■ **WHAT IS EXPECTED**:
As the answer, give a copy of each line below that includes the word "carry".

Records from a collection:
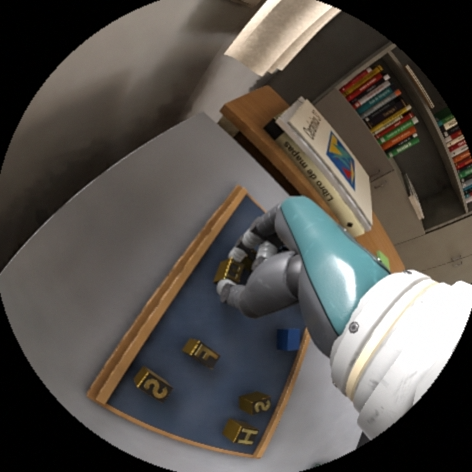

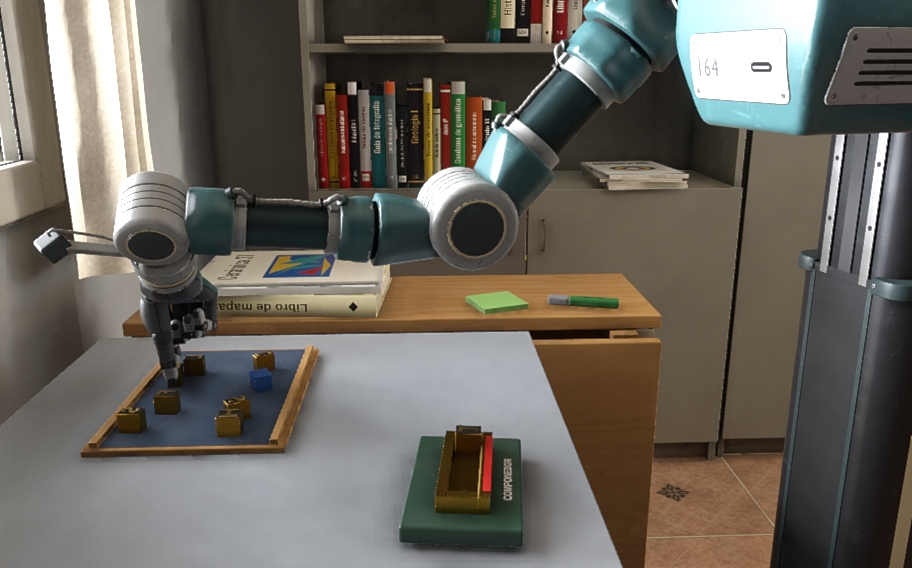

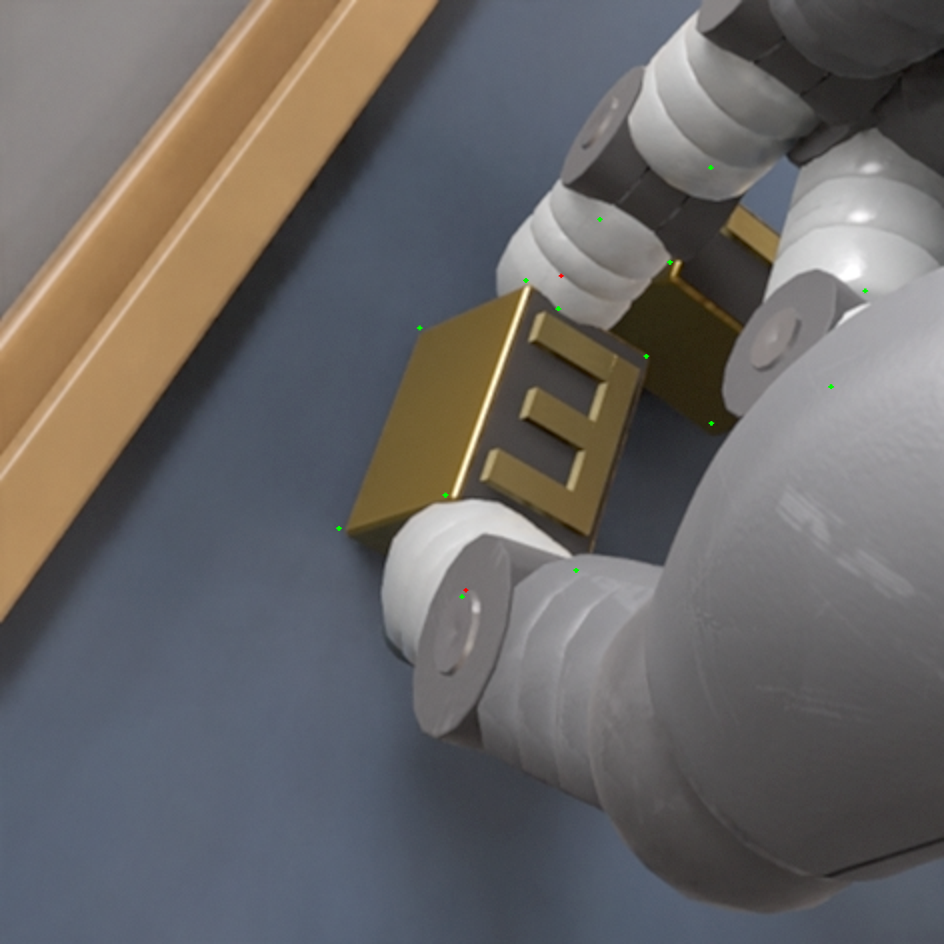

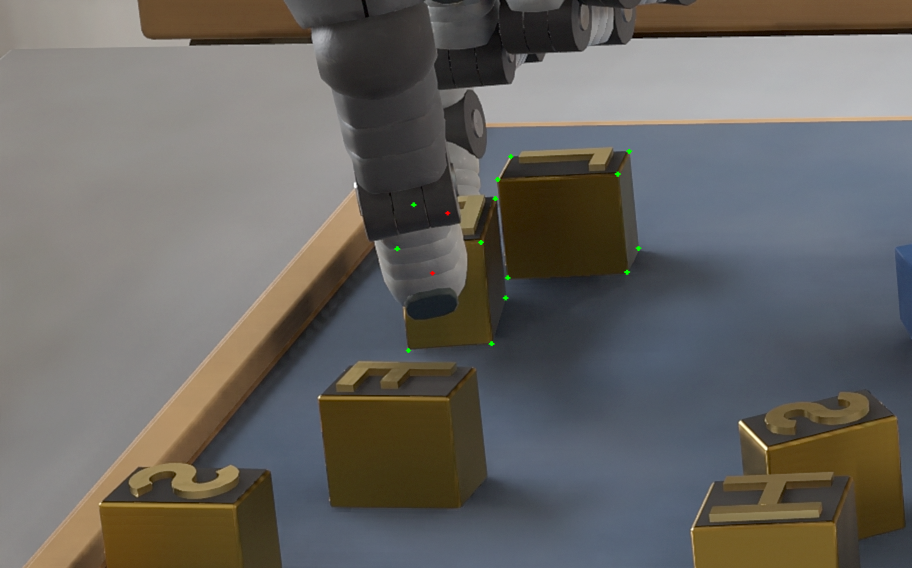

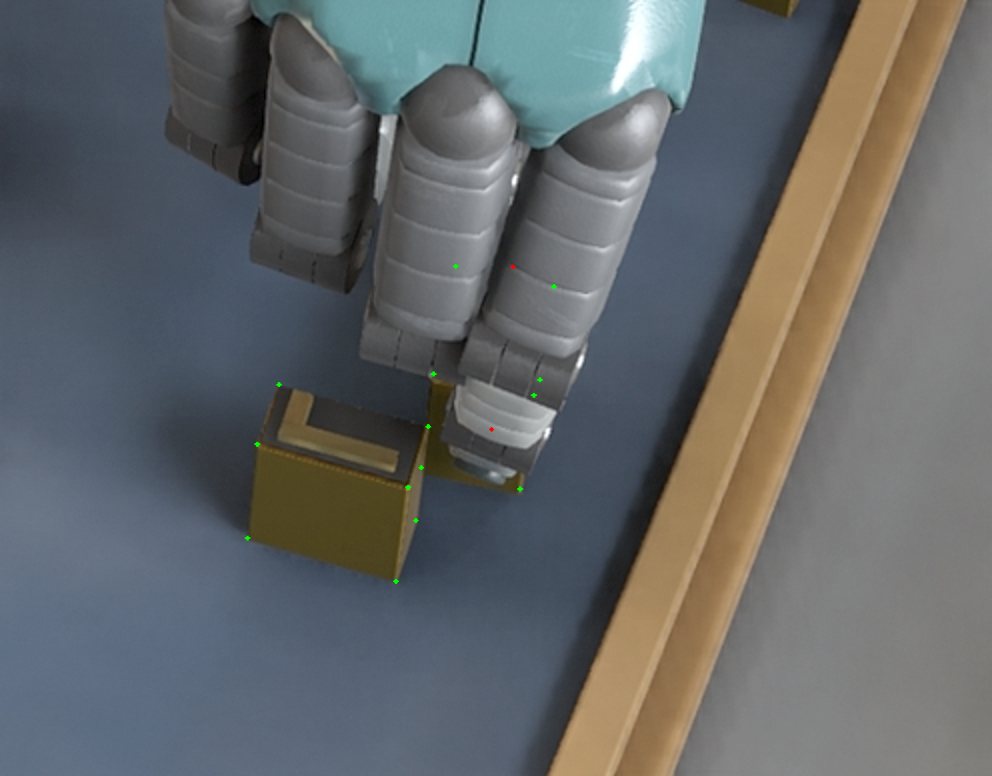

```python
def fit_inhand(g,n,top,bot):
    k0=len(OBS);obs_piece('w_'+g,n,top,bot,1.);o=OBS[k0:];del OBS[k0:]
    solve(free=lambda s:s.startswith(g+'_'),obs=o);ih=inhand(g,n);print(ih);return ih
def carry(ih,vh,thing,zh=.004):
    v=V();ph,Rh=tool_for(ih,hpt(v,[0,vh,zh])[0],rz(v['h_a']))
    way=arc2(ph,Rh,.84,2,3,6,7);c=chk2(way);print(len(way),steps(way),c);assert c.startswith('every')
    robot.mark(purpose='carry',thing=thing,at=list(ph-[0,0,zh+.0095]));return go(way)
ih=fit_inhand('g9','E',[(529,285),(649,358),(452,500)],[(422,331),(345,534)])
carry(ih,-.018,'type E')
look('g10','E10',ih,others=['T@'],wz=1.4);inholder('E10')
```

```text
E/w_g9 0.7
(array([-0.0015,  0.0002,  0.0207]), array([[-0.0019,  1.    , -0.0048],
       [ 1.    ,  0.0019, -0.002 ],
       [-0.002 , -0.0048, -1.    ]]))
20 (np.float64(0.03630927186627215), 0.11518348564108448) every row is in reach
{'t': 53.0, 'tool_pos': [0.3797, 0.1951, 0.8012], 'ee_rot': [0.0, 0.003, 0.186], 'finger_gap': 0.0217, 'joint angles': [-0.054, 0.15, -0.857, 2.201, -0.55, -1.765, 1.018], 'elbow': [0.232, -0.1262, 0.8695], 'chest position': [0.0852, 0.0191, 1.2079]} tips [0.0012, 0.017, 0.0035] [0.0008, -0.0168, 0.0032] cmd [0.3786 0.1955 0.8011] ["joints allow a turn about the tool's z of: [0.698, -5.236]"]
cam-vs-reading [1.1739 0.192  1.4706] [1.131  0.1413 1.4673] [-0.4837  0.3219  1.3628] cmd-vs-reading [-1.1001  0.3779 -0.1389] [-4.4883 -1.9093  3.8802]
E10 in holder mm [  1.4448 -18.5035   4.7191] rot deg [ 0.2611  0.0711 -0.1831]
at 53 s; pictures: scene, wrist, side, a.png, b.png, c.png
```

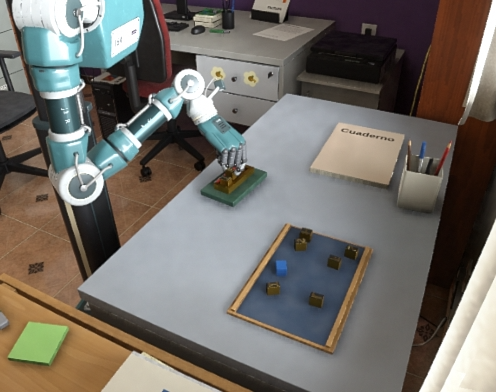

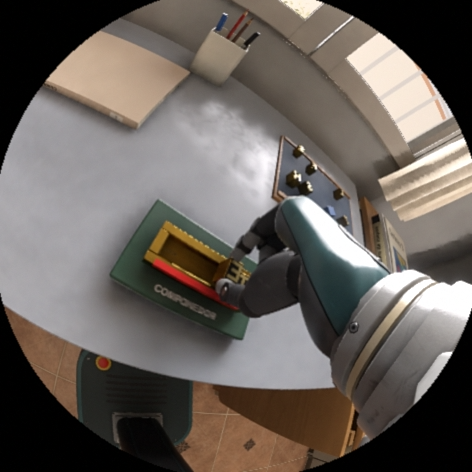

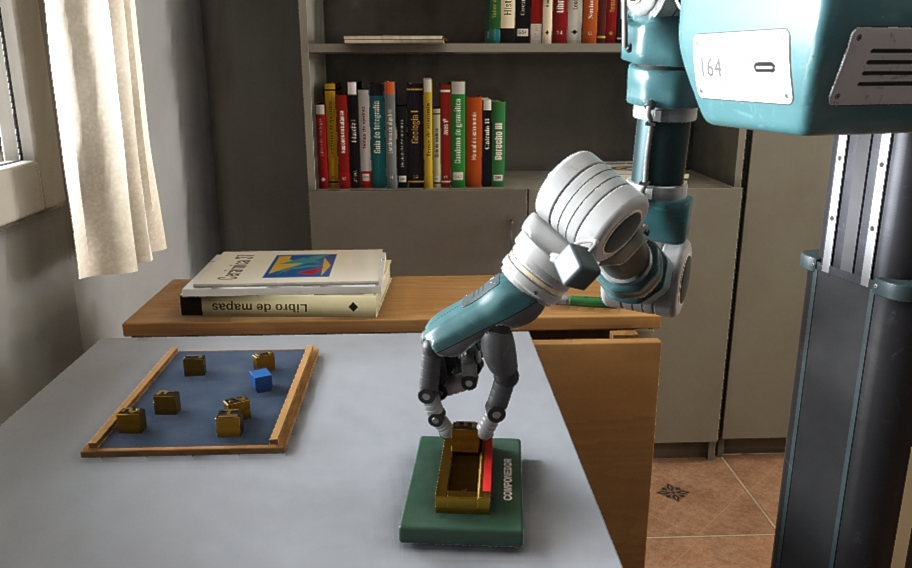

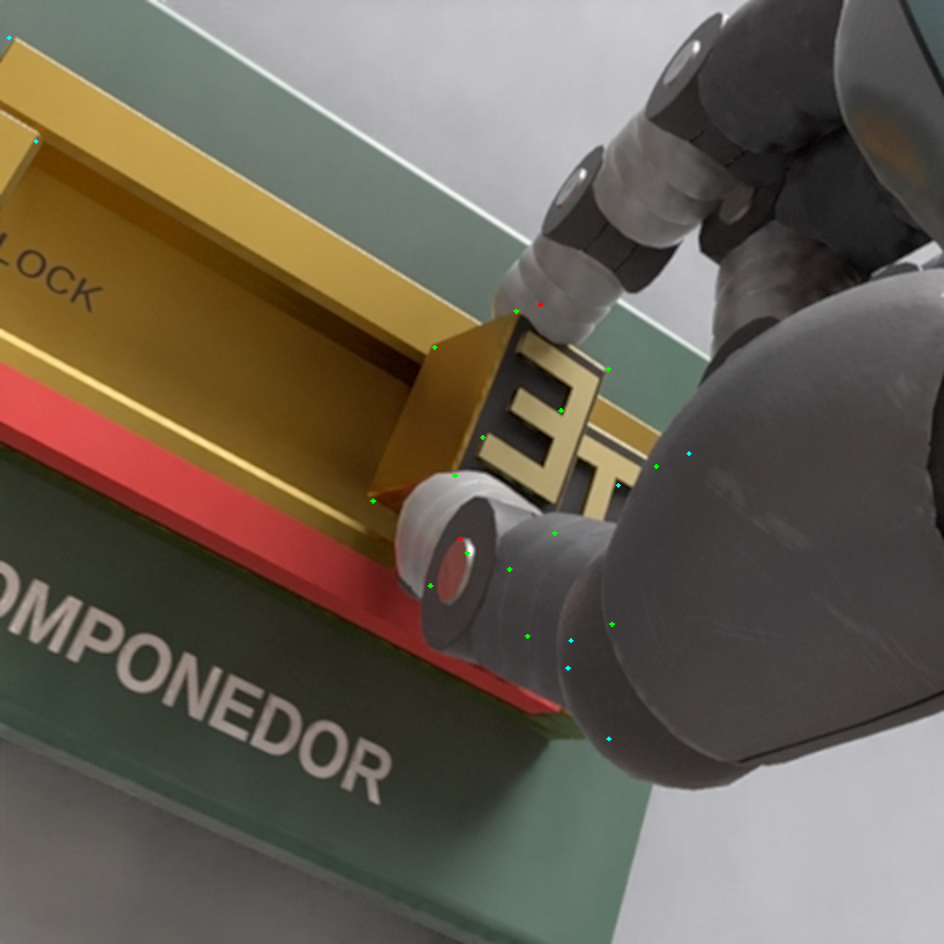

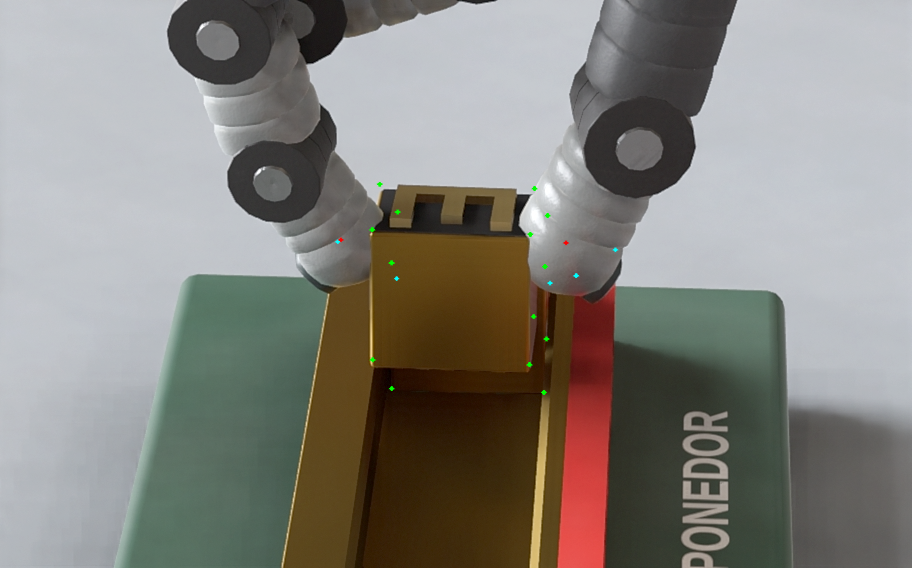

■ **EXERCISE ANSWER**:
def carry(ih,vh,thing,zh=.004):
    robot.mark(purpose='carry',thing=thing,at=list(ph-[0,0,zh+.0095]));return go(way)
carry(ih,-.018,'type E')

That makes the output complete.